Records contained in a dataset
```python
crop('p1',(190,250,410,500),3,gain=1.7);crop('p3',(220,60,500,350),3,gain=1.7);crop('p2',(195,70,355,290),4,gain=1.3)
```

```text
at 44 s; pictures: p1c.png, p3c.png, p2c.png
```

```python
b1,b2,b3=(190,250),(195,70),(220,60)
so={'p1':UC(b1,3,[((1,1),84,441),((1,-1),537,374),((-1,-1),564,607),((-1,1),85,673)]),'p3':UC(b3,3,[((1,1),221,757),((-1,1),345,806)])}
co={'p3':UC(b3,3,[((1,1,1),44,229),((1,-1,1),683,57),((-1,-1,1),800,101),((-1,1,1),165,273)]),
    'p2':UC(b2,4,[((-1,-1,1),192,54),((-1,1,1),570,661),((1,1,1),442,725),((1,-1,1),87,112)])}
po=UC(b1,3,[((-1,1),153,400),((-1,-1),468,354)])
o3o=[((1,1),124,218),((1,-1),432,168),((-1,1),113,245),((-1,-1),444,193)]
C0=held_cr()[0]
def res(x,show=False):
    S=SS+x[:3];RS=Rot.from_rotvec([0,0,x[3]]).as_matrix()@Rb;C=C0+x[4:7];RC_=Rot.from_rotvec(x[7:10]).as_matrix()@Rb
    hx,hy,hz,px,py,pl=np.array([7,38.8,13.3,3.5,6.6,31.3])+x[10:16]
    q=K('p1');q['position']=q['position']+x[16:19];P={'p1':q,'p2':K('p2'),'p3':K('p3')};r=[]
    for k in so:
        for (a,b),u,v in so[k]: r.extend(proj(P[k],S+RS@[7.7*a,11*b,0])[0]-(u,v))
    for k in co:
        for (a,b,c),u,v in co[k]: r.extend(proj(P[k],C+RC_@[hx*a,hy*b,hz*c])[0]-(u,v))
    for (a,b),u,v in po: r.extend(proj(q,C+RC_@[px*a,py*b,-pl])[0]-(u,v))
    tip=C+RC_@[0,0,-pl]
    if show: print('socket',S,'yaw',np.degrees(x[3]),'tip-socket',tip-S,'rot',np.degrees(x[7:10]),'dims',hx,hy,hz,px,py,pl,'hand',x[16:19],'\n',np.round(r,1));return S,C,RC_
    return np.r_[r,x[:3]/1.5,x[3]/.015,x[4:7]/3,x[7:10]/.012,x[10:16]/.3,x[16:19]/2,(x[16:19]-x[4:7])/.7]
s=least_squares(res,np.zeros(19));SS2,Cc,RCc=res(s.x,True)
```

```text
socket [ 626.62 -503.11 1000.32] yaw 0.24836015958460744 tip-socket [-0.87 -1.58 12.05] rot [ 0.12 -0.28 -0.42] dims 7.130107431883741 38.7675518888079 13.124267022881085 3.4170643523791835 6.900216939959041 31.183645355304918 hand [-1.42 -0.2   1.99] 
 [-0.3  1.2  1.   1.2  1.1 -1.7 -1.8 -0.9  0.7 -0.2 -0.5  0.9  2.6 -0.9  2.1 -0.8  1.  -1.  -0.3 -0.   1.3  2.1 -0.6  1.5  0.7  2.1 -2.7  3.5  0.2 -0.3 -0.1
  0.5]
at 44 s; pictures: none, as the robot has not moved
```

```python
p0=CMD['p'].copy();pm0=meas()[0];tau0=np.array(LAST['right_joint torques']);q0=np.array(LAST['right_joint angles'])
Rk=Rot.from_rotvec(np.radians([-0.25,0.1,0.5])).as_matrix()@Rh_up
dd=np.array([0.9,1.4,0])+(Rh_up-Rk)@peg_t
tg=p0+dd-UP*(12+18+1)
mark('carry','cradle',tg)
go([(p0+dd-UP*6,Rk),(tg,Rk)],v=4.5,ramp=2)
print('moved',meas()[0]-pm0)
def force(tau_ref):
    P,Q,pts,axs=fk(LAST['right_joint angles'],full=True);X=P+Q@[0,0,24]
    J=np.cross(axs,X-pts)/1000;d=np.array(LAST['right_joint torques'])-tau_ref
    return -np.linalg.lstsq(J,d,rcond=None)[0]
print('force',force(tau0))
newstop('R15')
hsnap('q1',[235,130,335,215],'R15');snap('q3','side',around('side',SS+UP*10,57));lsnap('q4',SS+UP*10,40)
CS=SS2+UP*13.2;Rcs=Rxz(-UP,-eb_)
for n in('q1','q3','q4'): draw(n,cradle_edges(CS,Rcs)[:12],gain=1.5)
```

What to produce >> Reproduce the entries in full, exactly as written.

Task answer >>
```python
crop('p1',(190,250,410,500),3,gain=1.7);crop('p3',(220,60,500,350),3,gain=1.7);crop('p2',(195,70,355,290),4,gain=1.3)
```

```text
at 44 s; pictures: p1c.png, p3c.png, p2c.png
```

```python
b1,b2,b3=(190,250),(195,70),(220,60)
so={'p1':UC(b1,3,[((1,1),84,441),((1,-1),537,374),((-1,-1),564,607),((-1,1),85,673)]),'p3':UC(b3,3,[((1,1),221,757),((-1,1),345,806)])}
co={'p3':UC(b3,3,[((1,1,1),44,229),((1,-1,1),683,57),((-1,-1,1),800,101),((-1,1,1),165,273)]),
    'p2':UC(b2,4,[((-1,-1,1),192,54),((-1,1,1),570,661),((1,1,1),442,725),((1,-1,1),87,112)])}
po=UC(b1,3,[((-1,1),153,400),((-1,-1),468,354)])
o3o=[((1,1),124,218),((1,-1),432,168),((-1,1),113,245),((-1,-1),444,193)]
C0=held_cr()[0]
def res(x,show=False):
    S=SS+x[:3];RS=Rot.from_rotvec([0,0,x[3]]).as_matrix()@Rb;C=C0+x[4:7];RC_=Rot.from_rotvec(x[7:10]).as_matrix()@Rb
    hx,hy,hz,px,py,pl=np.array([7,38.8,13.3,3.5,6.6,31.3])+x[10:16]
    q=K('p1');q['position']=q['position']+x[16:19];P={'p1':q,'p2':K('p2'),'p3':K('p3')};r=[]
    for k in so:
        for (a,b),u,v in so[k]: r.extend(proj(P[k],S+RS@[7.7*a,11*b,0])[0]-(u,v))
    for k in co:
        for (a,b,c),u,v in co[k]: r.extend(proj(P[k],C+RC_@[hx*a,hy*b,hz*c])[0]-(u,v))
    for (a,b),u,v in po: r.extend(proj(q,C+RC_@[px*a,py*b,-pl])[0]-(u,v))
    tip=C+RC_@[0,0,-pl]
    if show: print('socket',S,'yaw',np.degrees(x[3]),'tip-socket',tip-S,'rot',np.degrees(x[7:10]),'dims',hx,hy,hz,px,py,pl,'hand',x[16:19],'\n',np.round(r,1));return S,C,RC_
    return np.r_[r,x[:3]/1.5,x[3]/.015,x[4:7]/3,x[7:10]/.012,x[10:16]/.3,x[16:19]/2,(x[16:19]-x[4:7])/.7]
s=least_squares(res,np.zeros(19));SS2,Cc,RCc=res(s.x,True)
```

```text
socket [ 626.62 -503.11 1000.32] yaw 0.24836015958460744 tip-socket [-0.87 -1.58 12.05] rot [ 0.12 -0.28 -0.42] dims 7.130107431883741 38.7675518888079 13.124267022881085 3.4170643523791835 6.900216939959041 31.183645355304918 hand [-1.42 -0.2   1.99] 
 [-0.3  1.2  1.   1.2  1.1 -1.7 -1.8 -0.9  0.7 -0.2 -0.5  0.9  2.6 -0.9  2.1 -0.8  1.  -1.  -0.3 -0.   1.3  2.1 -0.6  1.5  0.7  2.1 -2.7  3.5  0.2 -0.3 -0.1
  0.5]
at 44 s; pictures: none, as the robot has not moved
```

```python
p0=CMD['p'].copy();pm0=meas()[0];tau0=np.array(LAST['right_joint torques']);q0=np.array(LAST['right_joint angles'])
Rk=Rot.from_rotvec(np.radians([-0.25,0.1,0.5])).as_matrix()@Rh_up
dd=np.array([0.9,1.4,0])+(Rh_up-Rk)@peg_t
tg=p0+dd-UP*(12+18+1)
mark('carry','cradle',tg)
go([(p0+dd-UP*6,Rk),(tg,Rk)],v=4.5,ramp=2)
print('moved',meas()[0]-pm0)
def force(tau_ref):
    P,Q,pts,axs=fk(LAST['right_joint angles'],full=True);X=P+Q@[0,0,24]
    J=np.cross(axs,X-pts)/1000;d=np.array(LAST['right_joint torques'])-tau_ref
    return -np.linalg.lstsq(J,d,rcond=None)[0]
print('force',force(tau0))
newstop('R15')
hsnap('q1',[235,130,335,215],'R15');snap('q3','side',around('side',SS+UP*10,57));lsnap('q4',SS+UP*10,40)
CS=SS2+UP*13.2;Rcs=Rxz(-UP,-eb_)
for n in('q1','q3','q4'): draw(n,cradle_edges(CS,Rcs)[:12],gain=1.5)
```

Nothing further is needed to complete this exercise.